Granted tokens are appended to a JSONL log; revocations are appended to a separate JSONL log as tombstones; the active set is the granted set with revocations subtracted. Capability checks are enforced at dispatch and audited regardless of outcome.

See Capability tokens.

Comms

How agents and clients talk to the daemon, to each other, and to external tooling. Three transports today:

  • Local IPC — length-prefixed JSON over a Unix socket. The CLI uses this. Documented in Local IPC.
  • HTTP gateway — JSON over HTTP on 127.0.0.1:8421. Same surface as the IPC, for browser-facing UIs. Documented in HTTP API.
  • MCP and A2A adapters — protocol-grade surfaces for tool integration and agent-to-agent traffic. Documented in MCP integration and Agent-to-agent.

Compositor

Whatever the operator uses to drive Covenant. The CLI today, a web UI alongside, a TUI later, and an optional Wayland compositor in the longer term. Compositors are clients of the daemon — they speak Local IPC or HTTP and own no state of their own beyond the user's preferences.

Settlement

How resource consumption is accounted for. Every memory write, every tool call, and (eventually) every external compute or token spent produces a SettlementReceipt.
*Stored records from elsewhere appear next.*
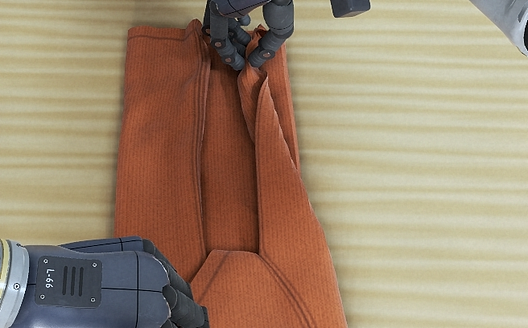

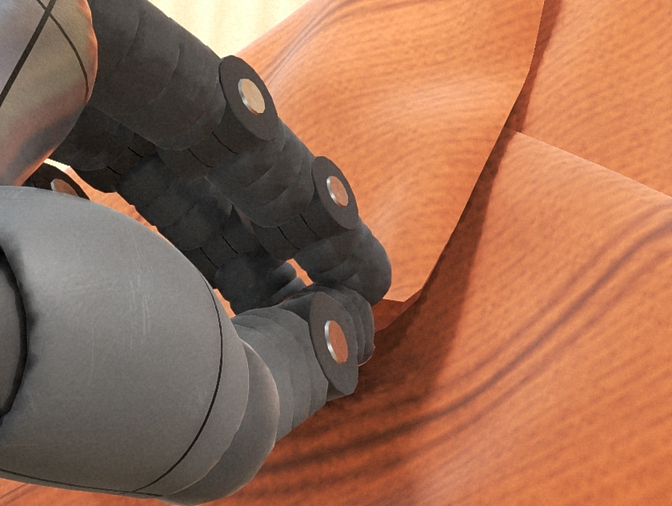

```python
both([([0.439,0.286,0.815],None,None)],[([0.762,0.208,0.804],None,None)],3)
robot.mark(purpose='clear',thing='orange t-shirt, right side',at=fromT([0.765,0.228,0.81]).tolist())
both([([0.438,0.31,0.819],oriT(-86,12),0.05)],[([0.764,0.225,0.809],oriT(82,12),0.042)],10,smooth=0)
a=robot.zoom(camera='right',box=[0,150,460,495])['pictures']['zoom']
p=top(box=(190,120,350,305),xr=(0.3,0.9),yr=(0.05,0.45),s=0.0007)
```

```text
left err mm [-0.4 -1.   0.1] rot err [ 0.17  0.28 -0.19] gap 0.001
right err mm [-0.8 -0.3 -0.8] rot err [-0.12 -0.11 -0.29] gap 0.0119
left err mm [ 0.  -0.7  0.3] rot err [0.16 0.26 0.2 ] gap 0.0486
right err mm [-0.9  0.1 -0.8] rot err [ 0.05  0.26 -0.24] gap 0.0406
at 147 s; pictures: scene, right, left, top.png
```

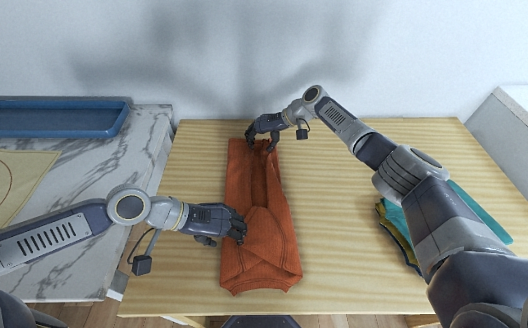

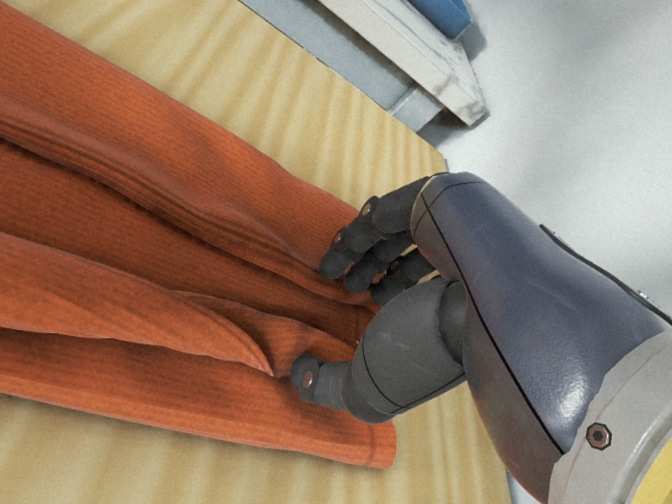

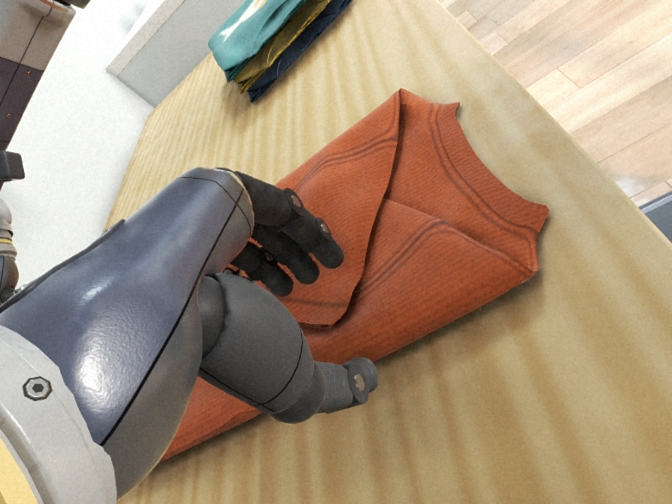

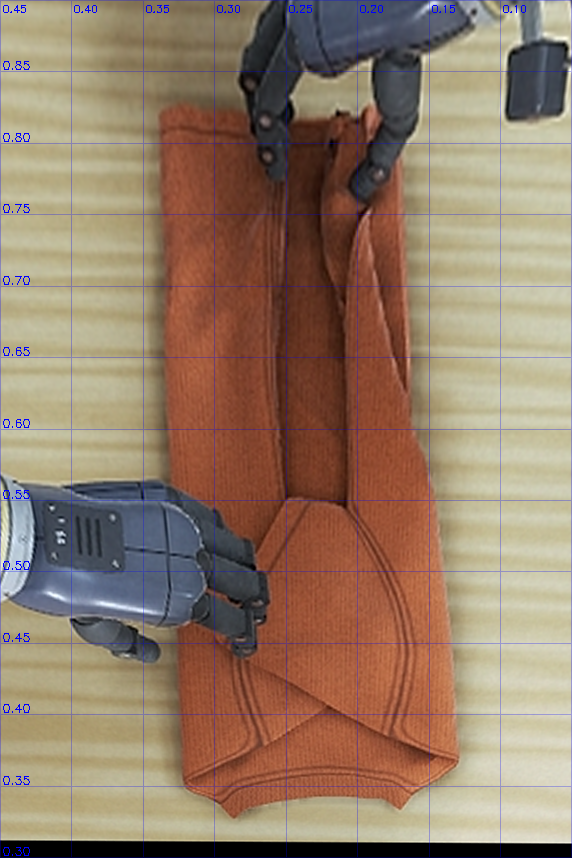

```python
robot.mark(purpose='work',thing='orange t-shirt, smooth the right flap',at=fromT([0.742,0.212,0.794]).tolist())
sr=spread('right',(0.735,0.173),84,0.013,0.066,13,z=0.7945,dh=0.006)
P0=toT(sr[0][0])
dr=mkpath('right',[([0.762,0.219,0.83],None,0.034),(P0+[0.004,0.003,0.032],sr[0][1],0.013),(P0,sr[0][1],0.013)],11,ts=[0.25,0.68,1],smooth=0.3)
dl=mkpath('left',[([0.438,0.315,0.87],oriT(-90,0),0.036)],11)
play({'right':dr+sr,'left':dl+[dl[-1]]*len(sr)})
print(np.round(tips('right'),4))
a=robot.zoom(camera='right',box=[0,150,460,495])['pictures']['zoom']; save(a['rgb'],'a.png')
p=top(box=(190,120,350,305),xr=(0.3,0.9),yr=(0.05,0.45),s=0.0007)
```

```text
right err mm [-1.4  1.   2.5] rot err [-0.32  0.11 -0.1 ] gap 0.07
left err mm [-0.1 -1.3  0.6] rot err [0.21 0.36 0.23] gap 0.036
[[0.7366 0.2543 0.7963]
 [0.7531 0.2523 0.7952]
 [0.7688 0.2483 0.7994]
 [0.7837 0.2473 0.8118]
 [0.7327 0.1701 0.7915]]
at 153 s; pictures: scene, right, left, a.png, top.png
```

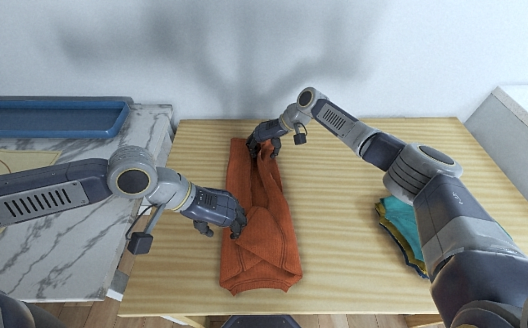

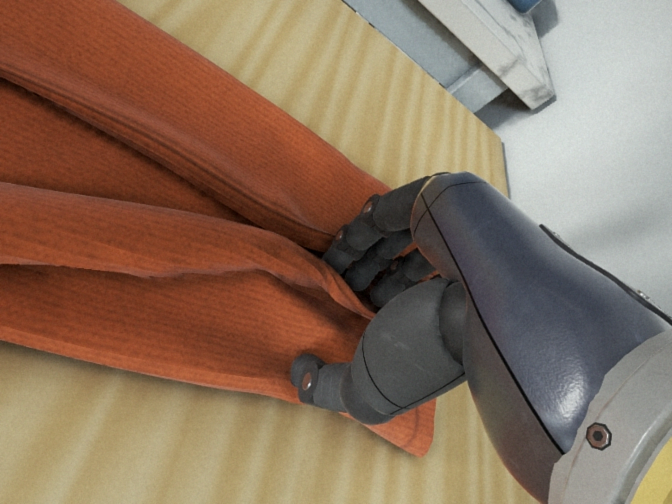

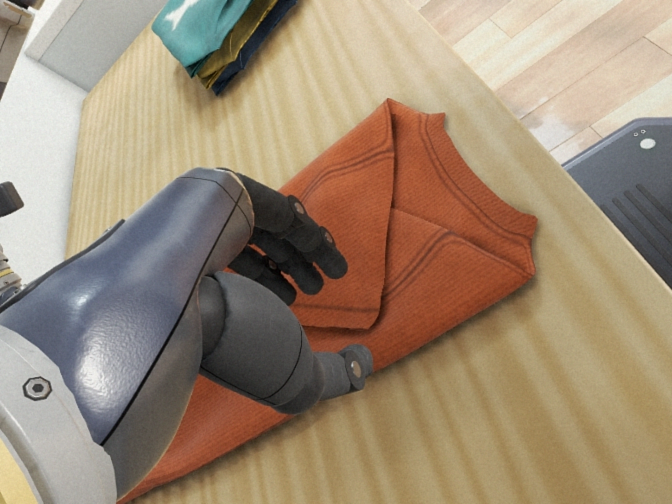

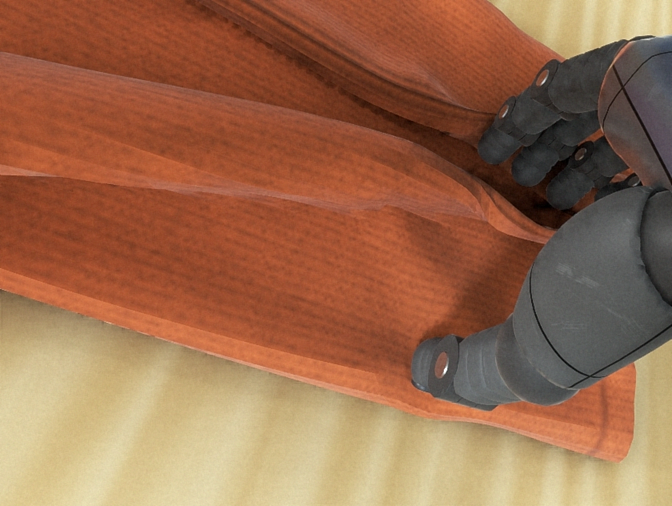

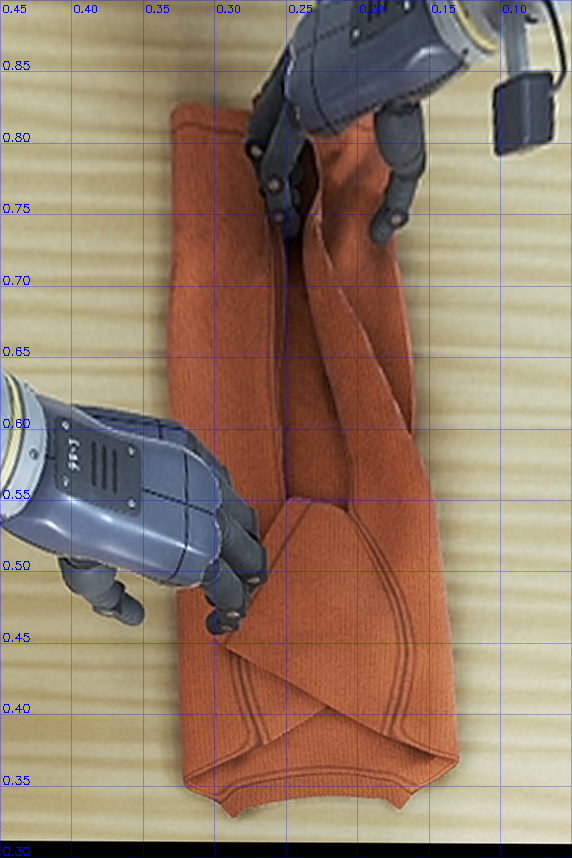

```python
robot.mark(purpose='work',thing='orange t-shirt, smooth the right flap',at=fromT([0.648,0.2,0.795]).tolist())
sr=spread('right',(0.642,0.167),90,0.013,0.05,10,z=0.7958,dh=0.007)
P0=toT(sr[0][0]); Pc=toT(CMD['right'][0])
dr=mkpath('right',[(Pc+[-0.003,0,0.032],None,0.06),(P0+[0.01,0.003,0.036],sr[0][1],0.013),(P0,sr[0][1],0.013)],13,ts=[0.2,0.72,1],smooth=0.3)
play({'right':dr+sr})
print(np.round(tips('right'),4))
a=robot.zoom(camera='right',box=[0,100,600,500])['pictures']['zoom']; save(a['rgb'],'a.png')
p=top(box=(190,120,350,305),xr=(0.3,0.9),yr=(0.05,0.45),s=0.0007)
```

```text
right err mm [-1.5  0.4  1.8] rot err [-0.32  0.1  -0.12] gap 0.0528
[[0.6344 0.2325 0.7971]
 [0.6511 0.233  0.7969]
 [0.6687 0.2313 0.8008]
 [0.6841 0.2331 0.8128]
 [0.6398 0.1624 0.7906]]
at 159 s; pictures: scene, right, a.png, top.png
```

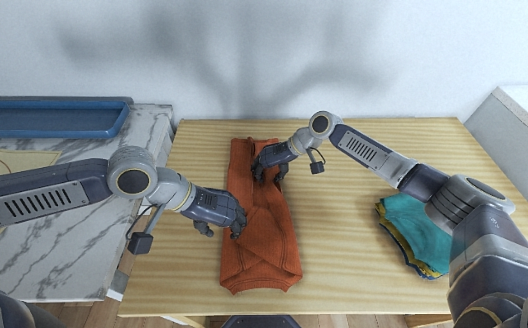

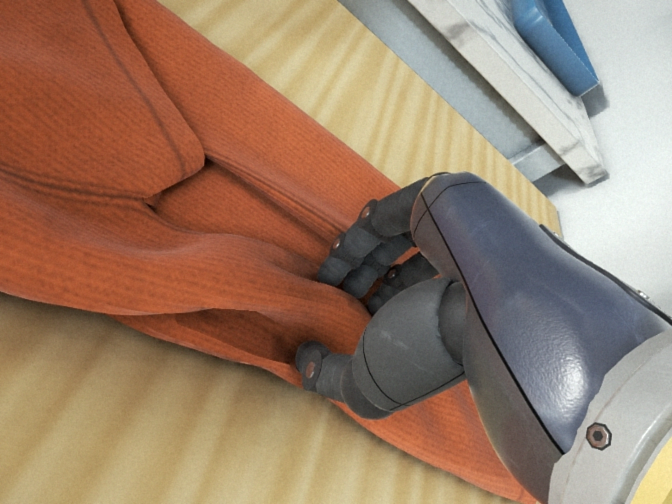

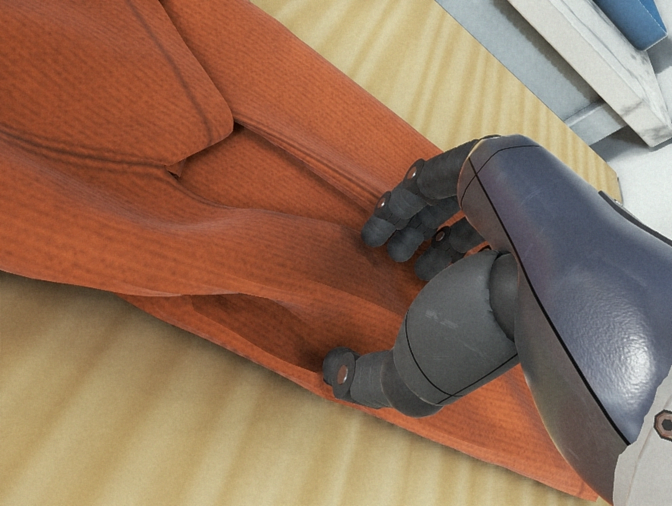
Receipts accumulate locally in JSONL and are batched and flushed to the on-chain program; once flushed, the on-chain signature populates and the receipt is reconcilable from chain state alone.

See Settlement.

Why these eight

Every primitive was selected because it is something every non-trivial agent stack needs and currently re-implements badly. The set is intentionally complete: an agent that uses all eight primitives can run alongside a different agent using all eight, on the same machine, without either knowing about the other, and the operator can audit and pay for both.